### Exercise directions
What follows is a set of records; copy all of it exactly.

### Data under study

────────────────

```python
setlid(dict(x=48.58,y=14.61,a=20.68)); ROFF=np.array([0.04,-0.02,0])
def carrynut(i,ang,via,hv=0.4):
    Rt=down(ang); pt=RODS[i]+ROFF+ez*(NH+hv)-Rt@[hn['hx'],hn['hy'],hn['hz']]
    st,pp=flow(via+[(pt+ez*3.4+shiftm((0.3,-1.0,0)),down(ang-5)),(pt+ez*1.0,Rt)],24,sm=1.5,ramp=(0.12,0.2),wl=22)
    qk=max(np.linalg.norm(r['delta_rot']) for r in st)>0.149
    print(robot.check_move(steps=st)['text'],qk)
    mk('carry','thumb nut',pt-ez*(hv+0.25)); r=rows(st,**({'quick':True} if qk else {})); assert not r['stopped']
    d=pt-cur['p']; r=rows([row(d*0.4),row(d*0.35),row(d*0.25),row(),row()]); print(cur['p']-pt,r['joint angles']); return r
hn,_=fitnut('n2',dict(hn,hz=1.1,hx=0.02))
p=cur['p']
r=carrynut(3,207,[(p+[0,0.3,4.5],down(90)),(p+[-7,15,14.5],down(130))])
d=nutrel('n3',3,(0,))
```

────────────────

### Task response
```python
setlid(dict(x=48.58,y=14.61,a=20.68)); ROFF=np.array([0.04,-0.02,0])
def carrynut(i,ang,via,hv=0.4):
    Rt=down(ang); pt=RODS[i]+ROFF+ez*(NH+hv)-Rt@[hn['hx'],hn['hy'],hn['hz']]
    st,pp=flow(via+[(pt+ez*3.4+shiftm((0.3,-1.0,0)),down(ang-5)),(pt+ez*1.0,Rt)],24,sm=1.5,ramp=(0.12,0.2),wl=22)
    qk=max(np.linalg.norm(r['delta_rot']) for r in st)>0.149
    print(robot.check_move(steps=st)['text'],qk)
    mk('carry','thumb nut',pt-ez*(hv+0.25)); r=rows(st,**({'quick':True} if qk else {})); assert not r['stopped']
    d=pt-cur['p']; r=rows([row(d*0.4),row(d*0.35),row(d*0.25),row(),row()]); print(cur['p']-pt,r['joint angles']); return r
hn,_=fitnut('n2',dict(hn,hz=1.1,hx=0.02))
p=cur['p']
r=carrynut(3,207,[(p+[0,0.3,4.5],down(90)),(p+[-7,15,14.5],down(130))])
d=nutrel('n3',3,(0,))
```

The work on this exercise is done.